Saturday, July 2, 2022

Web Developer Class: Building a Twitter Feed with PHP

In today’s world of social networking there will come a time that someone asks you to do Twitter integration for their website. What makes this a little difficult sometimes is the wide range of Twitter “apps” out there, that all do different things but at the end of the day
leave you very little power in terms of styling and presentation. Because I have an utter dislike of anything copied from someone else, I have
decided to show you a very simple way for you to get ANY Twitter feed from Twitter and display it on your website.

What is important to note here is that at this point we are not updating Twitter – that would usually require an App, something we might
get to at another time. What we are doing here rather is simply extracting data from Twitter via it’s RSS Feed – something which is actually
ridiculously simple to do.

With that out the way, let’s get started.

A few things to note

There are a few things that could annoy you as you develop this little function. Firstly, Twitter only allows 150 requests from a specific host
per hour. Since you will most likely be working on localhost, and since there are probably a few thousand feeds being drawn by people testing from
localhost, it is likely that you will not get back any result because Twitter would have blocked it very quickly. A simple way to get around this is to
upload your code to your hosting account and test it from there. Another repercussion of this is that if you have a rather busy website, your 150 requests
per hour could be used up rather quickly, meaning that for the rest of that hour users are going to see an error message instead of a Twitter feed. I usually
get around this by running a cron to update the Twitter feed every 30 minutes, and then chucking that feed in the database.
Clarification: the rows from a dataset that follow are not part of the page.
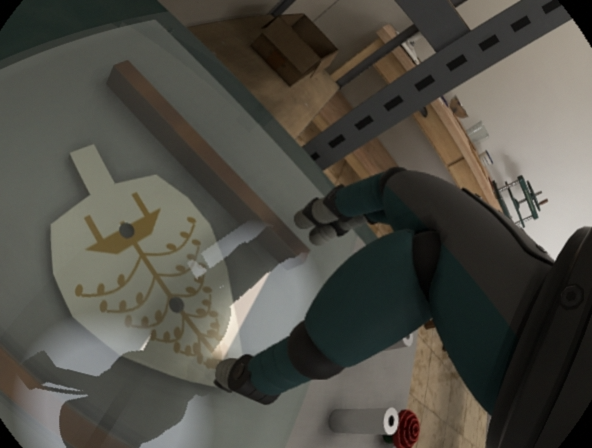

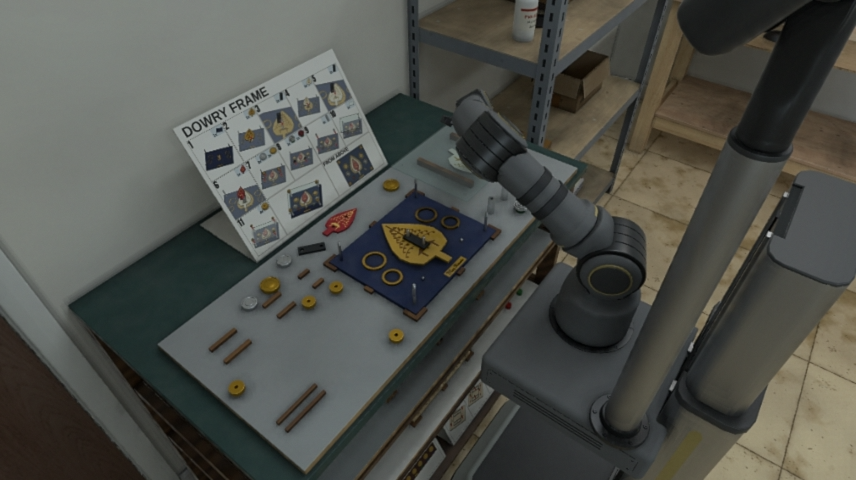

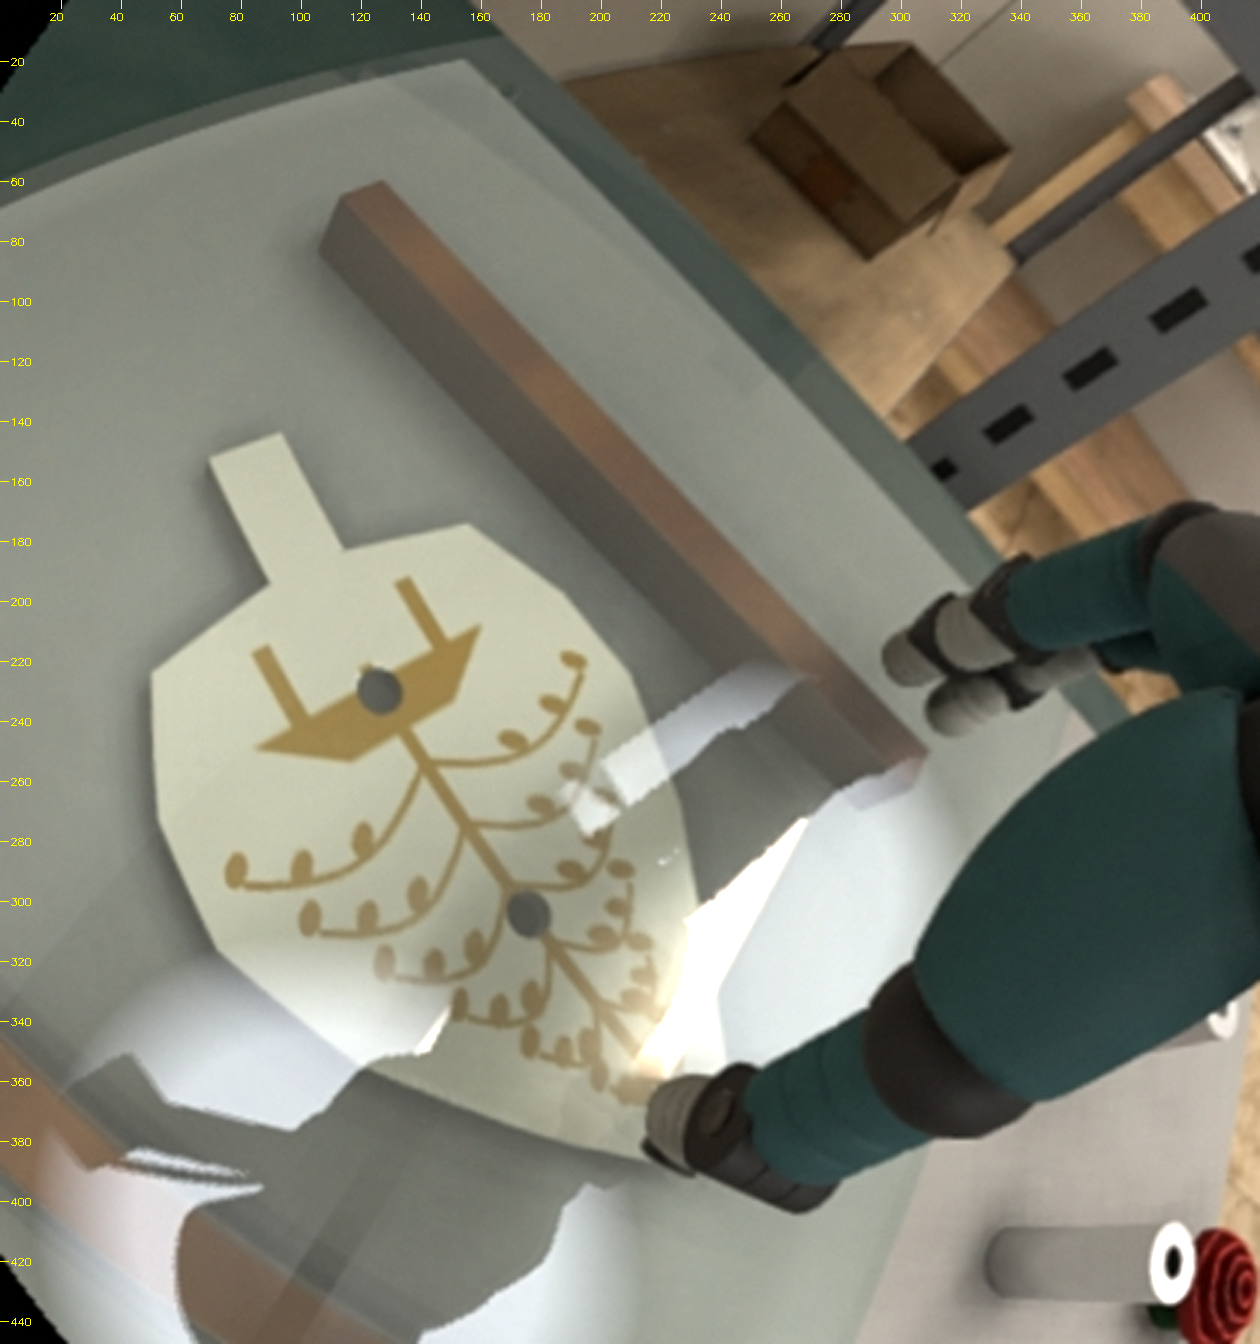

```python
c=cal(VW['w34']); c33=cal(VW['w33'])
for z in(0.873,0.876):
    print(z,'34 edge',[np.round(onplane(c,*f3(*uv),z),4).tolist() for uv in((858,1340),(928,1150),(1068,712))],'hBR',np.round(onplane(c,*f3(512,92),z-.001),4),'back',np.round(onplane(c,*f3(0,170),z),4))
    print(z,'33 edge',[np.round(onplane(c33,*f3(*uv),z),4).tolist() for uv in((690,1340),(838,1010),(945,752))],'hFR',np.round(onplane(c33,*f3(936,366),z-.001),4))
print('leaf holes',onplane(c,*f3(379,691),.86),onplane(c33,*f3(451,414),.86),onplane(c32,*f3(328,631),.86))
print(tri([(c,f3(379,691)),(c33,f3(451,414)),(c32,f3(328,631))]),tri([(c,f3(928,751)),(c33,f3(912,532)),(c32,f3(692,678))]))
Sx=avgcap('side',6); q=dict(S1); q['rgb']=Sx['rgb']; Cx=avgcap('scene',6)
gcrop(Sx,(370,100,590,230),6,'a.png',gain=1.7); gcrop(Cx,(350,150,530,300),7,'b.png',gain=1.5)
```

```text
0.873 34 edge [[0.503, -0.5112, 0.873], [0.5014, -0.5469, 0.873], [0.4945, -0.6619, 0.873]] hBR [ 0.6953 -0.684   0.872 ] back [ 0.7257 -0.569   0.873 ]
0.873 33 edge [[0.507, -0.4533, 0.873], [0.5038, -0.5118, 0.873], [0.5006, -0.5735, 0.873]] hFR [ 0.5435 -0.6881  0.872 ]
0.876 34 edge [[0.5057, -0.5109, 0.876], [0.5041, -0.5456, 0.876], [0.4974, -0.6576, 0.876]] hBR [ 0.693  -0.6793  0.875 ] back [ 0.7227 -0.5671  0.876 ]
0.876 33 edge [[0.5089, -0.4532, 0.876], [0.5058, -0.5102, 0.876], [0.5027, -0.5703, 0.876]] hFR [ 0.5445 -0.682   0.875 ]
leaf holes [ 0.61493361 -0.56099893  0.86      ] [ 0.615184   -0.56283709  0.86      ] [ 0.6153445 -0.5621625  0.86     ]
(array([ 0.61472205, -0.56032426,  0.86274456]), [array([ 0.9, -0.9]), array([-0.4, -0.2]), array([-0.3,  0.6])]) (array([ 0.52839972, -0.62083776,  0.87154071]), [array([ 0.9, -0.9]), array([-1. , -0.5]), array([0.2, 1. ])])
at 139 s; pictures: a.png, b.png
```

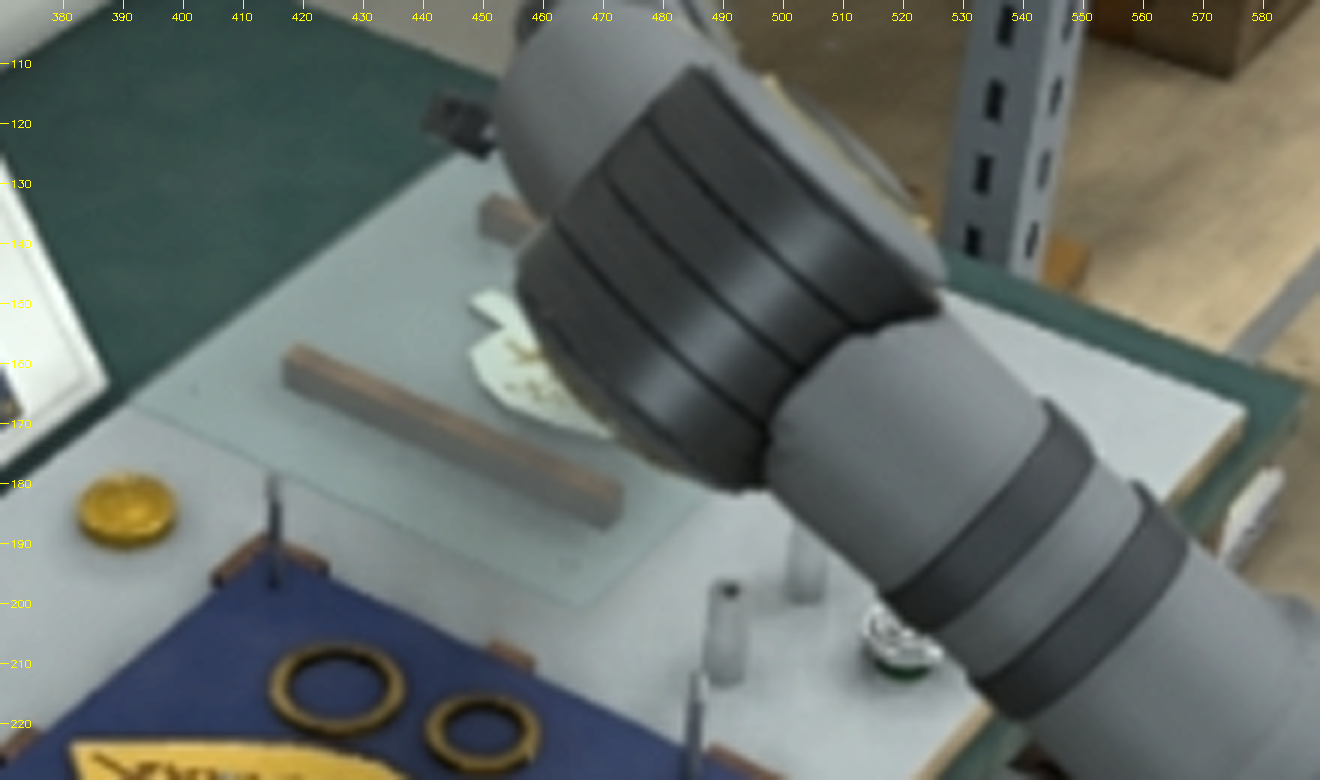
In that way we not only cut out slow pageloads while our server reads the Twitter feed (which could take almost a minute on a slow connection), but we also make sure that we are only doing two extractions of data per hour, making the site faster and more user friendly – not to mention saving on bandwidth.

Throughout this article we will be talking about Twitter ID’s. To get a Twitter ID is very simple. Simply go to your Twitter page and look at the bottom
right of the page, you will see a little RSS icon. Click on it, and you will be taken to a URL like: The last part, which is all digits, is the Twitter ID (19058681 in this case).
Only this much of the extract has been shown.